There has been an aggressive push over the past couple of years by state legislators around the country and the federal government to enact legislation prohibiting or limiting the use of non-compete agreements by employers.  One such bill, entitled the Workplace Mobility Act, was introduced in the U.S. Senate in late April 2018 and seeks to, among other things, prevent employers from “enter[ing] into, enforc[ing], or threaten[ing] to enforce a covenant not to compete with any employee of such employer, who in any workweek is engaged in commerce or in the production of goods for commerce.”  Locally, the New York City legislature introduced a bill in 2017 that seeks to prohibit the use of non-compete agreements for “low-wage employees,” and would require employers to notify potential employees of any requirement to enter into a covenant not to compete prior to hiring the employee.

With potentially impactful legislation looming, courts continue to be highly critical of non-compete agreements.  A recent decision from the Supreme Court in Westchester County illustrates the courts’ focus on ensuring that non-compete provisions are narrowly tailored to serve only the company’s legitimate business interests.

In Cindy Hoffman, D.O., P.C. v. Raftopol (J. Ruderman), the court dealt with a familiar scenario of the enforcement of a non-compete agreement in the medical field.  The “curveball” in this case, however, is that the court was not dealing with a physician leaving a practice to compete elsewhere, but rather a physician’s assistant who left to work for a competitor.  Defendant, Caroline Raftopol (“Raftopol”), a physician’s assistant, was hired in 2012 by Plaintiff Cindy Hoffman, D.O., P.C. (“Hoffman P.C.”), a dermatology practice with three locations in Westchester, Dutchess, and Putnam counties.  Upon hiring, Raftopol was required to sign a non-compete agreement that prohibited her from being employed by a competitor within fifteen miles of any Hoffman P.C. location for two years following the end of her employment.  Raftopol ultimately resigned from her position in May 2017 and, in September 2017, Hoffman P.C. learned that Raftopol was working for a competitor within the geographic restriction set forth in the non-compete agreement.  Litigation ensued with Hoffman P.C. seeking a preliminary injunction to prevent Raftopol’s further employment with the competitor.

On its face, the court found the duration and geographic scopes of the non-compete restrictions to be reasonable and noted that other courts had upheld similar restrictive covenants.  However, the court also noted that such cases typically dealt with physicians working for competitors and, under such circumstances, courts have given wider latitude to restrictive covenants because they involve a professional of a learned profession whose services were considered to be “unique and extraordinary.”  Thus, the question in Hoffman became whether a restrictive covenant that would otherwise be reasonable against a physician was reasonable to protect Hoffman P.C.’s legitimate business interests against a physician’s assistant.
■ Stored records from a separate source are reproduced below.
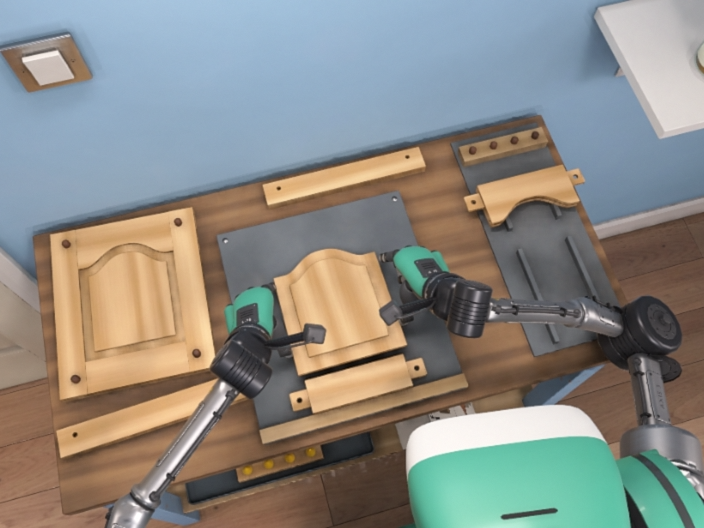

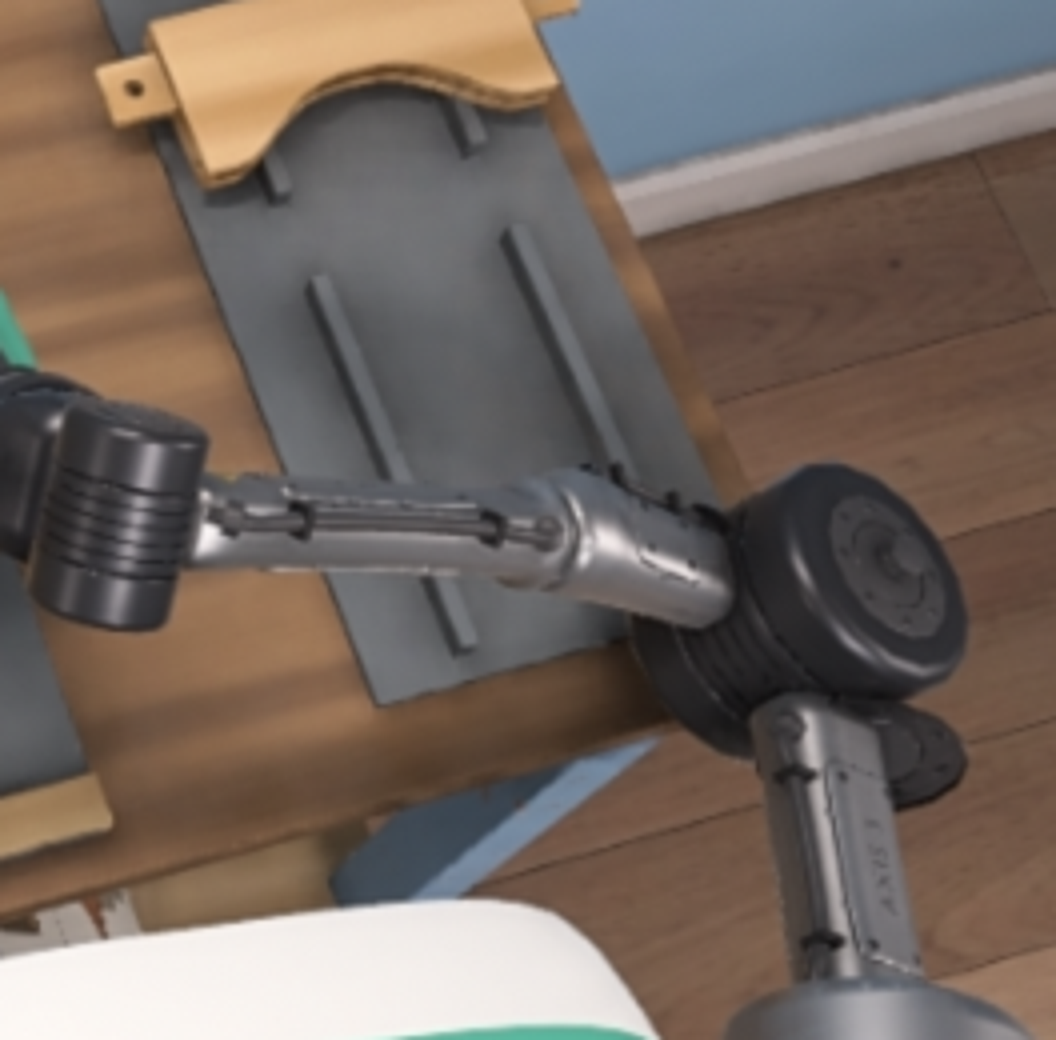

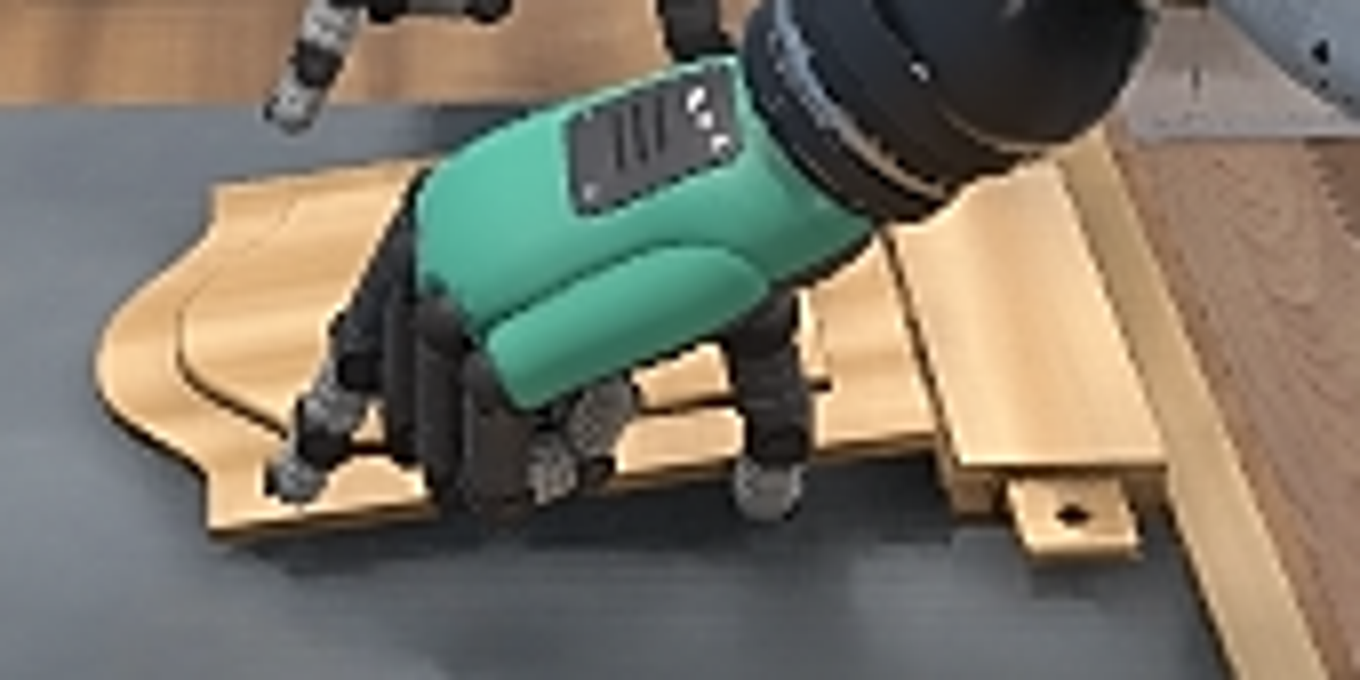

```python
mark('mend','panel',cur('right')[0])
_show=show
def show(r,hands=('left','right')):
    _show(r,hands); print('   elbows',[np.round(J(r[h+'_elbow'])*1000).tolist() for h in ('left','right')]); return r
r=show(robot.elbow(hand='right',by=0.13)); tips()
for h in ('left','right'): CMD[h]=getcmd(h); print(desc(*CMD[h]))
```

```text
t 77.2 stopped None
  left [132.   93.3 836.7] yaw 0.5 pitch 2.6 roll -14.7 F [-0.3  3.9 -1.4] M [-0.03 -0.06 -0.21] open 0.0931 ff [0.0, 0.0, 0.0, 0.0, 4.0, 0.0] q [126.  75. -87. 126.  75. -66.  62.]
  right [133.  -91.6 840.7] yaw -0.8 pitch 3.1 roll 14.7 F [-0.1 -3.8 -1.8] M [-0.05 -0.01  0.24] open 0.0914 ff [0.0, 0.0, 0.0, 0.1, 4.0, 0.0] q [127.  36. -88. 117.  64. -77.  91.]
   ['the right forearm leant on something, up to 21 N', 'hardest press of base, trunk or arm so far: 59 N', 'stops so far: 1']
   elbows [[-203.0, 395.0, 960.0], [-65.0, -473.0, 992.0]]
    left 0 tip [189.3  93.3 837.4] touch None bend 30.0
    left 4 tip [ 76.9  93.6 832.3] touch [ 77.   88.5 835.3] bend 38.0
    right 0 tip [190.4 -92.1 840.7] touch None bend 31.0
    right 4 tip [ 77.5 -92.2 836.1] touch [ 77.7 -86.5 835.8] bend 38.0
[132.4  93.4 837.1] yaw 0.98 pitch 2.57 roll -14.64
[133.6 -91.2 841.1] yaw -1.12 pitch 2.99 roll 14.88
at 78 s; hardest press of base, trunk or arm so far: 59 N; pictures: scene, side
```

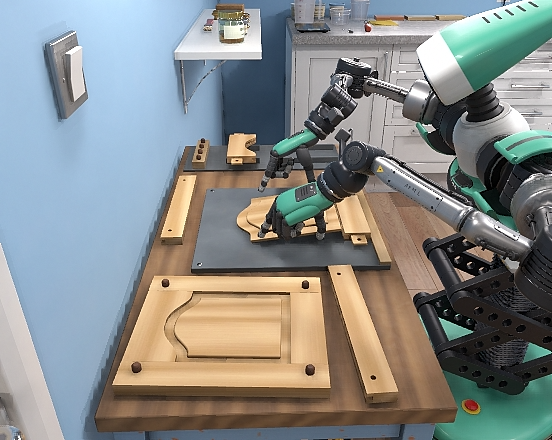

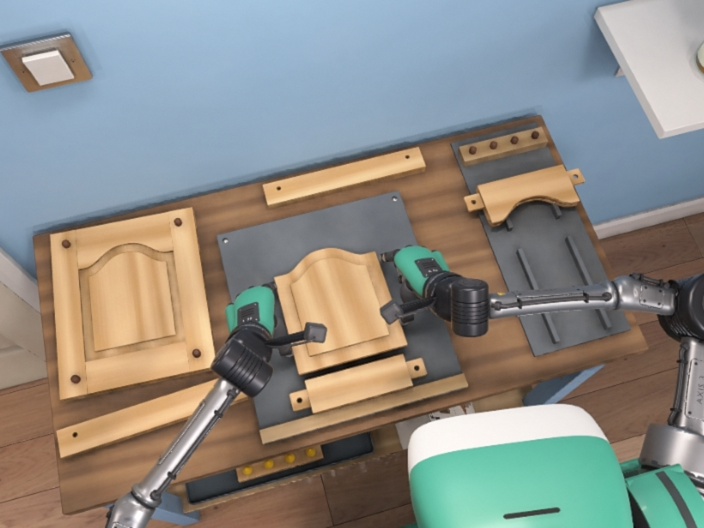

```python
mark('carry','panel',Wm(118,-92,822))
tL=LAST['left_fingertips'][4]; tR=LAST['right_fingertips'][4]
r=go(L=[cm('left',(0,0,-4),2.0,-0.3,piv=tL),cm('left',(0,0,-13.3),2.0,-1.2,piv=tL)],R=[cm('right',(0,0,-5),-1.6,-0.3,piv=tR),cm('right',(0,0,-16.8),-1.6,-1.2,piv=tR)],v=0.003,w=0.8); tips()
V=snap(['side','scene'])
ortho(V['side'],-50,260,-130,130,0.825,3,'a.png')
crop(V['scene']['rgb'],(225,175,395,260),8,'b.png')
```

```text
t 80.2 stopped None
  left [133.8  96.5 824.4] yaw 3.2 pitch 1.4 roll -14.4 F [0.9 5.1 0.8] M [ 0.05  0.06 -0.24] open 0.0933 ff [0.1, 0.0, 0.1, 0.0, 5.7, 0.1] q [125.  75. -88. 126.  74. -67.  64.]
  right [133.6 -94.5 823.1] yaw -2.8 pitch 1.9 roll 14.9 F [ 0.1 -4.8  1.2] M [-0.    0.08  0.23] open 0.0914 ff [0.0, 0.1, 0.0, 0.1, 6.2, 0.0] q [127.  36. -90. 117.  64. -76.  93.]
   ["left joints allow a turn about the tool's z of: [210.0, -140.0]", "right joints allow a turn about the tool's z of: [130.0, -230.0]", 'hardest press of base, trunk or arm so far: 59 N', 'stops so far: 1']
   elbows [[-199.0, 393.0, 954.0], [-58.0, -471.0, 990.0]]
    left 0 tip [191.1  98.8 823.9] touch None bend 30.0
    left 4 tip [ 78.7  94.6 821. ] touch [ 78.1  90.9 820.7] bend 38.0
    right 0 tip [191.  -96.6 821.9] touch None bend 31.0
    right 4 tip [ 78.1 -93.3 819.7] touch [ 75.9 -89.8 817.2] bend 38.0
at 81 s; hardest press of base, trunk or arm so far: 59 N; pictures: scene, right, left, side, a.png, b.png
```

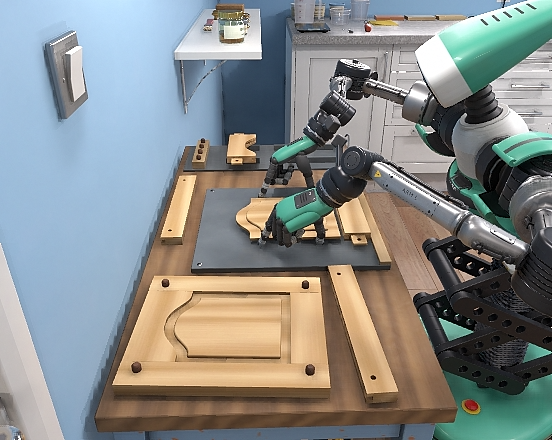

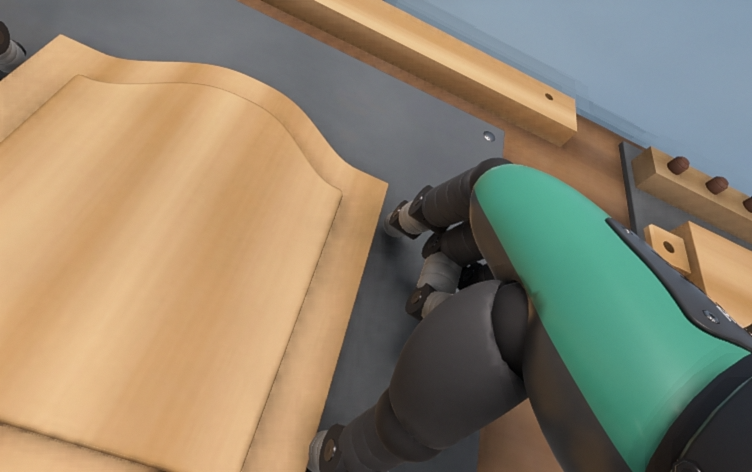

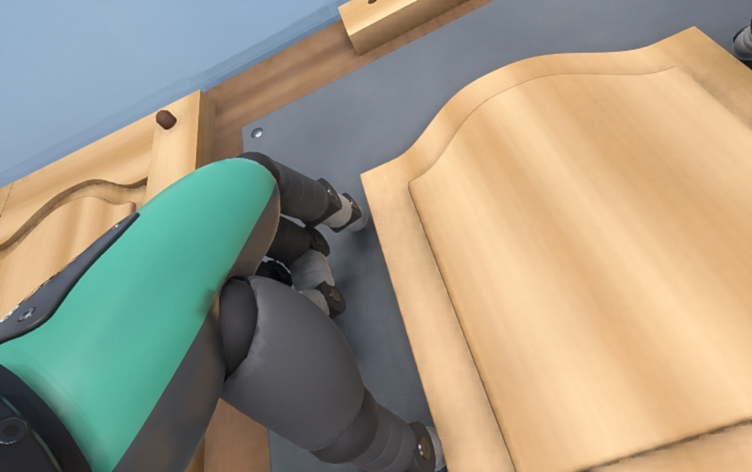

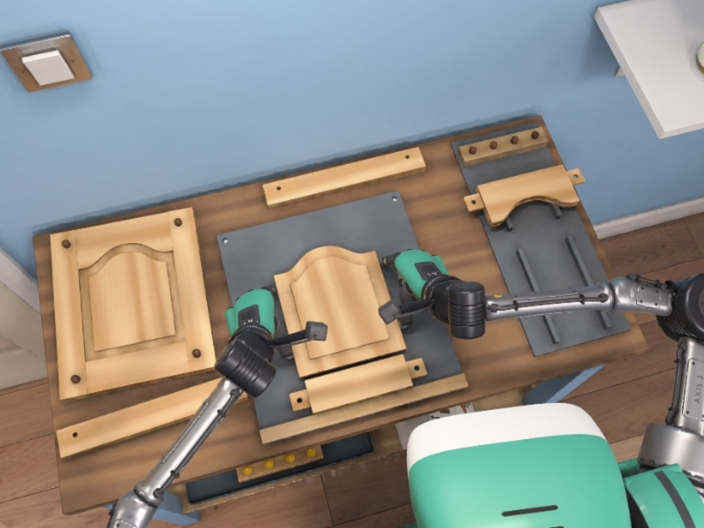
Hoffman P.C. argued the restrictions were reasonable against Raftopol because she built a relationship with patients and obtained trade secrets from Hoffman P.C.  Under those circumstances, the court noted that the restrictive covenant must be tailored “only to the extent necessary to protect the employer from unfair competition which stems from the employee’s use or disclosure of trade secrets or confidential customer lists.”  Columbia Ribbon & Carbon Mfg. v. A-1-A Corp., 42 N.Y.2d 496 (1977).  In this regard, the court found that there was little support in the record that Hoffman P.C. had any legitimate interest in preventing Raftopol from working with a competitor within 15 miles of Hoffman P.C.’s offices.  Specifically, the court held that Hoffman P.C. had not established that Raftopol had either the knowledge or power to impact the company’s profitability. There was also no support in the record for Hoffman P.C.’s contention that Raftopol could find similar employment outside of the restrictive area.

With respect to Hoffman P.C.’s concern that Raftopol could solicit patients whose information was otherwise unascertainable, Raftopol conceded that she would not solicit Hoffman P.C. patients but that the restrictions regarding employment with a competitor were causing her severe financial strain.  Given Raftopol’s concession regarding solicitation, the court ordered that Hoffman P.C.’s motion for a preliminary injunction was denied with the exception that Raftopol could not solicit Hoffman P.C.’s patients for the duration of the two-year period.

In this case, the court was able to narrow down the overly broad restrictive covenant to what was the actual, legitimate business interest of the employer which, in this case, was the solicitation of patients.  The court tailored a restriction that suited the employer’s needs while not preventing the former employee from employment.  While this court was amenable to crafting a tailored restriction, many courts will simply deny the motion for a preliminary injunction in its entirety if the restrictive covenants are too overreaching.  With that in mind, when these agreements are being drafted, it is critical for businesses to focus on what the business is really concerned about if this employee leaves the company – and it cannot be anything and everything involving the business.  With the continuing push to prohibit or limit these agreements, employers need to adapt and tailor their restrictive covenants to what is truly important to the business.